1. Diagnostic criteria and basis

(1) Acute onset after cold, severe anemia, hemoglobinuria.

(2) Positive heat and cold hemolysis test.

(3) Coombs test positive C3 type.

2. Diagnostic evaluation

(1) PCH is a rare disease with a clear cause: it is more common in children, so patients with hemoglobinuria should first exclude other diseases, and then consider PCH.

(2) Direct Coombs test: It can be positive in the onset of hemoglobinuria, and the interval is very negative after the onset. The time of specimen delivery should be noted. The positive rate of antiserum test in the Coombs test should be improved.

(3) Paroxysmal cold hemoglobinuria has primary and secondary points: it was thought to occur only in syphilis in secondary diseases, and in recent years it is thought to be related to viral infectious diseases, such as infectious mononuclear cells. Indications, mycoplasmal pneumonia, measles, mumps, viral hepatitis, etc., should be given adequate attention.

Differential diagnosis

1. Paroxysmal nocturnal hemoglobinuria is mostly a chronic course, recurrent hemoglobinuria, laboratory test Ham test (+), specific antibody CD55, CD59 negative cells increased.

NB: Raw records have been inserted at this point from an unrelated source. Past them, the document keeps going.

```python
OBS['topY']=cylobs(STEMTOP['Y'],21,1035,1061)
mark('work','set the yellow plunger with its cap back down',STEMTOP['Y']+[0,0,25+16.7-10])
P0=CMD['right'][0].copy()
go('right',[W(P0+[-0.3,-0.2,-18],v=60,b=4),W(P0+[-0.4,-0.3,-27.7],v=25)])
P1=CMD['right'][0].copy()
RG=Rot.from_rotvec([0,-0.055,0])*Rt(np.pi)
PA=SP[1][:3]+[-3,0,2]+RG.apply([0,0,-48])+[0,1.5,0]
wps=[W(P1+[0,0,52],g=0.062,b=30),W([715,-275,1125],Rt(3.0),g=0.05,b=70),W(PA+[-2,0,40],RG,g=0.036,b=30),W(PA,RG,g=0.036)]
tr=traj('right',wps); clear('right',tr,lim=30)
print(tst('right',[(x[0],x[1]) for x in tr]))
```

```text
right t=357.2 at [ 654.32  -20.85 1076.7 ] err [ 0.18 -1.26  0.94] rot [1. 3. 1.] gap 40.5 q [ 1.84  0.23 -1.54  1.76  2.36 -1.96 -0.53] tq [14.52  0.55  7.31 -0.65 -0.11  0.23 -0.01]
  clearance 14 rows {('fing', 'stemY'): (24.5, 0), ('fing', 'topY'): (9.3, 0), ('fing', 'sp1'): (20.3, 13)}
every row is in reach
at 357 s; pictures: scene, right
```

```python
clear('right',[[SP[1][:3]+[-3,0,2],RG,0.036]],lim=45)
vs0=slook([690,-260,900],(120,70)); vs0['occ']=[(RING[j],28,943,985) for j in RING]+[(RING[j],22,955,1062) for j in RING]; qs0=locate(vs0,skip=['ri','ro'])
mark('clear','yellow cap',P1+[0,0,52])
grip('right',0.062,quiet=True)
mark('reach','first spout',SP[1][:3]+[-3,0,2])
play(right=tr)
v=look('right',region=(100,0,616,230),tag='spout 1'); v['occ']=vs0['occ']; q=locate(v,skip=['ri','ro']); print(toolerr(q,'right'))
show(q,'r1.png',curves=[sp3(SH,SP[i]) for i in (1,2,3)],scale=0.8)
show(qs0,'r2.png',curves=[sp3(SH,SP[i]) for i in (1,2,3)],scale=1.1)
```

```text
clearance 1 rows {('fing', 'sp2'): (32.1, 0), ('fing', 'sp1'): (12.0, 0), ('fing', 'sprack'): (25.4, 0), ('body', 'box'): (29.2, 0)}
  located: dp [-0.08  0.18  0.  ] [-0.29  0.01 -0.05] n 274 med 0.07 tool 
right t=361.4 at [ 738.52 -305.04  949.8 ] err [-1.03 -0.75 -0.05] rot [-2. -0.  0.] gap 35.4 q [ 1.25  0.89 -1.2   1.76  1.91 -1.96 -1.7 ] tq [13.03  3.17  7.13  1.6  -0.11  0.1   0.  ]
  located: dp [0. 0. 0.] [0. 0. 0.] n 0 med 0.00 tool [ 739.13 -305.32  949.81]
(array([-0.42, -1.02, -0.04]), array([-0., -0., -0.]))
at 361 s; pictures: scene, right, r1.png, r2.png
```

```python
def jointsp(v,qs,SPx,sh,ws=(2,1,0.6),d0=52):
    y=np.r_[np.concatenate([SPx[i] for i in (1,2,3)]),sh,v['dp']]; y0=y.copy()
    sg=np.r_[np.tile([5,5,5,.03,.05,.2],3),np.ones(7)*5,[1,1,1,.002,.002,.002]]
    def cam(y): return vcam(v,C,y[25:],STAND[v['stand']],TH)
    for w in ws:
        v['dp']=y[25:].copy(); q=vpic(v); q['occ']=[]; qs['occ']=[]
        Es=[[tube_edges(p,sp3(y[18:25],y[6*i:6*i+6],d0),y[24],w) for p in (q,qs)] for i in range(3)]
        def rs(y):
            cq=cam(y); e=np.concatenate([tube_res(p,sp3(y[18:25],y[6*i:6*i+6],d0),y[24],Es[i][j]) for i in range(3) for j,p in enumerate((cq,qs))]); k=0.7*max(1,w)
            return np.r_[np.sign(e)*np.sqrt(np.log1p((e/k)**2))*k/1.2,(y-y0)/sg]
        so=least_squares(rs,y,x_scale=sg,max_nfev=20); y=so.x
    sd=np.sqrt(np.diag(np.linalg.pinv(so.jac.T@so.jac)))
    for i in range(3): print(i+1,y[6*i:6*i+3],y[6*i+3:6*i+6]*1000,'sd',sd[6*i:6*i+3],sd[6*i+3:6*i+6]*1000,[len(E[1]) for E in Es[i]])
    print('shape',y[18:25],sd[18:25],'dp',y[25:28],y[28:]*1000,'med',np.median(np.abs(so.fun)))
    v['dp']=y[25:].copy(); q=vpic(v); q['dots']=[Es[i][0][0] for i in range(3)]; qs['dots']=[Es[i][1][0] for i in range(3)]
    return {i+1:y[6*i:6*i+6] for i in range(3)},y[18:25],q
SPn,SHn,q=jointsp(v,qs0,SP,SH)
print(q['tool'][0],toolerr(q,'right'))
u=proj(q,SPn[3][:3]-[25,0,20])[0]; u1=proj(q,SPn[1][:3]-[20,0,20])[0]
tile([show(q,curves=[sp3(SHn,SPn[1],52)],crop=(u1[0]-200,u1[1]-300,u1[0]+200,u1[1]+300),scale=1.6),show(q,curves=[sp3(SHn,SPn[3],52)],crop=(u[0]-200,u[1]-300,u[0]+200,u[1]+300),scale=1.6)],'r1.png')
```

2. Warm antibody type autoimmune hemolytic anemia may have similar clinical manifestations and transient hemoglobinuria in the acute onset, but the incentives are different, the cold and hot hemolysis test is negative.

The material in this site is intended to be of general informational use and is not intended to constitute medical advice, probable diagnosis, or recommended treatments.